Using this criterion of weighting by citation and using the French search criterion: “populist political currents”. 52 article-type scientific contributions were detected, contained in the last 30 years. This academic material was reduced to 43 documents which were related and referenced in this manuscript. In addition, this research considers and refers to the material delivered in the Political Systems subject of the Doctorate in Public Administration program, of the National University of the Littoral, Faculty of Economic Sciences.

3. Results and Discussion

It is undeniable that a manual of populism is a daring project, for that great social mass less educated.

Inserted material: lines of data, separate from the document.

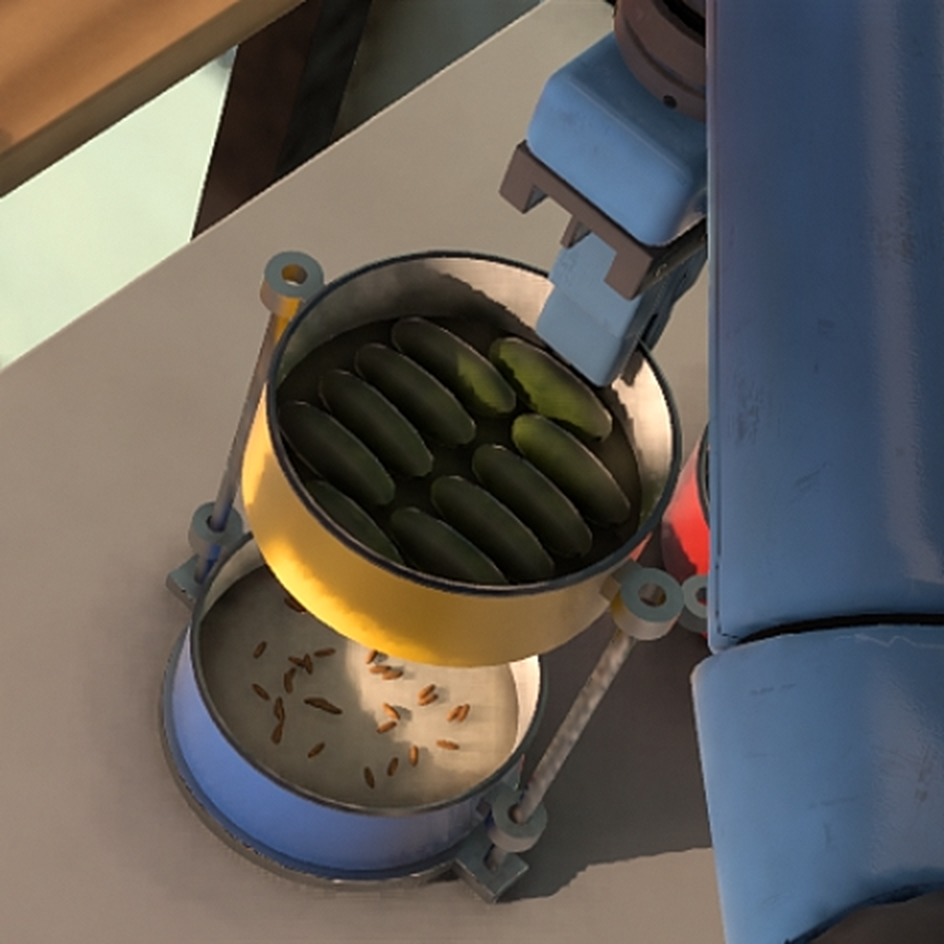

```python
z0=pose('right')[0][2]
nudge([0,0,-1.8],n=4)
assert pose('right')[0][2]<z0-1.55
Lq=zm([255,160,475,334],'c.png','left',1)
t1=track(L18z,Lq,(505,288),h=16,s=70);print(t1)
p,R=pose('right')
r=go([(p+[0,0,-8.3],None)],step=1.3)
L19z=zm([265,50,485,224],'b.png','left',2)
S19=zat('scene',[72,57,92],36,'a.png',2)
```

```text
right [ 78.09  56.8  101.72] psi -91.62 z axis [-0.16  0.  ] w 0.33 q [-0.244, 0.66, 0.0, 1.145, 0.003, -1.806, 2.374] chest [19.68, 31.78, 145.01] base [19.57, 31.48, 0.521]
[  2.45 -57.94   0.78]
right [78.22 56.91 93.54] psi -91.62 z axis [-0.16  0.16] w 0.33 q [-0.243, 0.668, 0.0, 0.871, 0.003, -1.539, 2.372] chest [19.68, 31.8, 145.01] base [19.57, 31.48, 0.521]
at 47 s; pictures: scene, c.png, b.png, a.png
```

This reality is demonstrated in the behavior of European nations in the first half of the 20th century, for example Germany and Russia, and currently in South American regions such as Venezuela and Argentina. By nature, a professional manual wants to condense and convey “the state of the art” in an area of study: What has been established by previous studies and what can serve as a conceptual and theoretical basis for future research and thoughts? The very term “state of the art” implies a certain degree of consolidation. But inherently populism is a fleeting concept that various scholars have compared to a chameleon (Taggart & Parkin, 2000), constantly changing “colors” and threatening to escape analytical reach. As soon as academics trust that they have surrounded him with their defining traps, he resurfaces in a different way in another corner of the impenetrable jungle of politics (Ofosu-Anim & Back, 2021). It is not surprising that the proliferation of “populisms with adjectives” or hyphens has continued during the last decade. After the researcher (Roberts, 1995) called it “neoliberal (neo) populism” that posited “unexpected affinities” (Weyland, 1996) between apparent opposites, proposals of surprising and provocative combinations have multiplied, with notions such as “ethno-populism” (Madrid, 2008) or “techno-populism” (De la Torre, 2013).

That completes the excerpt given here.